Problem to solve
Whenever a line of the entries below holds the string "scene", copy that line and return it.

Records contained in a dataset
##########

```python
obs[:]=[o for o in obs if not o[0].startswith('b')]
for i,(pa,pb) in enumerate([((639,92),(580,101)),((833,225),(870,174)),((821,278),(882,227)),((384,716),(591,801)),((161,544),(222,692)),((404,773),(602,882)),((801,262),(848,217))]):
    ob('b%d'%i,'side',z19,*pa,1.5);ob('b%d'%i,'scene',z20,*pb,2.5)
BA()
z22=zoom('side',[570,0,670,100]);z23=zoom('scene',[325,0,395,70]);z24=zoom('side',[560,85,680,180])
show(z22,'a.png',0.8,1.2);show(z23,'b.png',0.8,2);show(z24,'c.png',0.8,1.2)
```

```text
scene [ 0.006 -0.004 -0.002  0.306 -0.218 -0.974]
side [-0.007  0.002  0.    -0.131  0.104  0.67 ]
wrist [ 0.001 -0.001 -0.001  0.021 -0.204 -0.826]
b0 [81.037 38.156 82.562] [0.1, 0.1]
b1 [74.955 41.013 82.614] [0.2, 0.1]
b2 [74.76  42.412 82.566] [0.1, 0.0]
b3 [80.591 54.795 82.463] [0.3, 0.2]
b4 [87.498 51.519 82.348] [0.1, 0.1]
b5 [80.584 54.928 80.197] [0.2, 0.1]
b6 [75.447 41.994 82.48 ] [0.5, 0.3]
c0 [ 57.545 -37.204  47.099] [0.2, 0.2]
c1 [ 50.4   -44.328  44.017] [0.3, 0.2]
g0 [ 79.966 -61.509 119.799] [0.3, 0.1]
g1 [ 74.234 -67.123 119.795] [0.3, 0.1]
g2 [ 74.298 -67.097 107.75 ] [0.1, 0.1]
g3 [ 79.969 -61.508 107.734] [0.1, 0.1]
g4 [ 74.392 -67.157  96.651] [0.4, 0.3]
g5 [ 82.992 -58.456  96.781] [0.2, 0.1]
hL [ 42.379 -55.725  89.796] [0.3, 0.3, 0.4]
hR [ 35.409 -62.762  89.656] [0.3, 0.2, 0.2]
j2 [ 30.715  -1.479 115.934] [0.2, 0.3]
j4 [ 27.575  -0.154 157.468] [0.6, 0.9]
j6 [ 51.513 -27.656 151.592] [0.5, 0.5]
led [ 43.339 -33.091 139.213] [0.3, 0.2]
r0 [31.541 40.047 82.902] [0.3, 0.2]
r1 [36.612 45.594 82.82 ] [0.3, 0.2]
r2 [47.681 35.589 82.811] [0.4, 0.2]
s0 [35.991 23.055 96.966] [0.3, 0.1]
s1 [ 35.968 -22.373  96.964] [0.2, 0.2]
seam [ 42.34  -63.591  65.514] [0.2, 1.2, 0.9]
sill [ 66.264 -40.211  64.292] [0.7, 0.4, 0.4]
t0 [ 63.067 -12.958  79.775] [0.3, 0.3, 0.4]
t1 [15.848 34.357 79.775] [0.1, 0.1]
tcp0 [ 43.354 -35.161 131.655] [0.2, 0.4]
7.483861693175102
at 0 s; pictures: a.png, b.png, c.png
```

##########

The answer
    ob('b%d'%i,'side',z19,*pa,1.5);ob('b%d'%i,'scene',z20,*pb,2.5)
z22=zoom('side',[570,0,670,100]);z23=zoom('scene',[325,0,395,70]);z24=zoom('side',[560,85,680,180])
scene [ 0.006 -0.004 -0.002  0.306 -0.218 -0.974]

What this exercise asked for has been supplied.